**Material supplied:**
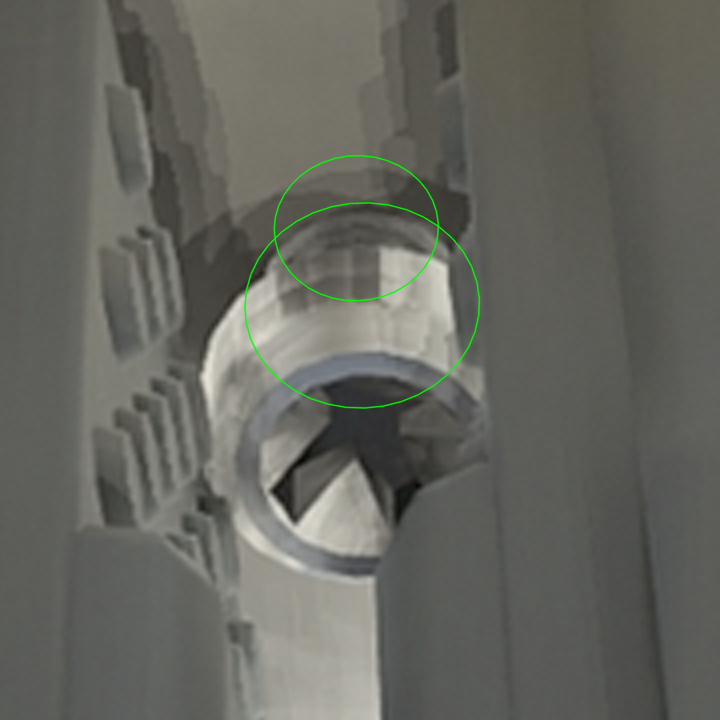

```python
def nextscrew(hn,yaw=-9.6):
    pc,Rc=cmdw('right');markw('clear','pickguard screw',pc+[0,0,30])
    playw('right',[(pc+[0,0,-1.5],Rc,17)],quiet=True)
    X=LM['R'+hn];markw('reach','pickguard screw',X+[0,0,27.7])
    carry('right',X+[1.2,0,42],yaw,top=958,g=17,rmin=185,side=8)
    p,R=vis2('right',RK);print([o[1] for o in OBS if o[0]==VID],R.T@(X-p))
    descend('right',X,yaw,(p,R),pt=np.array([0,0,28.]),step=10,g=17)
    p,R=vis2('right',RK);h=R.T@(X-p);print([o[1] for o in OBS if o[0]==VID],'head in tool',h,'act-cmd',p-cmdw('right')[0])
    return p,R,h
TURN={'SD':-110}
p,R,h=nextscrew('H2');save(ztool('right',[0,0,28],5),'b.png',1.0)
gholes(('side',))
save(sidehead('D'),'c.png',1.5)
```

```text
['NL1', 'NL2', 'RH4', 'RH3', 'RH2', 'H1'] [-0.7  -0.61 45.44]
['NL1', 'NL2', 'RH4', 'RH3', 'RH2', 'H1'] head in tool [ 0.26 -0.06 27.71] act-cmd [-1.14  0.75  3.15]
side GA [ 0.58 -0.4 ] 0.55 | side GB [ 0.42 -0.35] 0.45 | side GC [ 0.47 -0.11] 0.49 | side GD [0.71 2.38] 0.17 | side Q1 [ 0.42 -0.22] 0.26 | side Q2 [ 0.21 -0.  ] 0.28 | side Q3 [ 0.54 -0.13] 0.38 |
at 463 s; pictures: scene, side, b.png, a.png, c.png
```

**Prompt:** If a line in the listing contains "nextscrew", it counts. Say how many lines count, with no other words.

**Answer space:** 2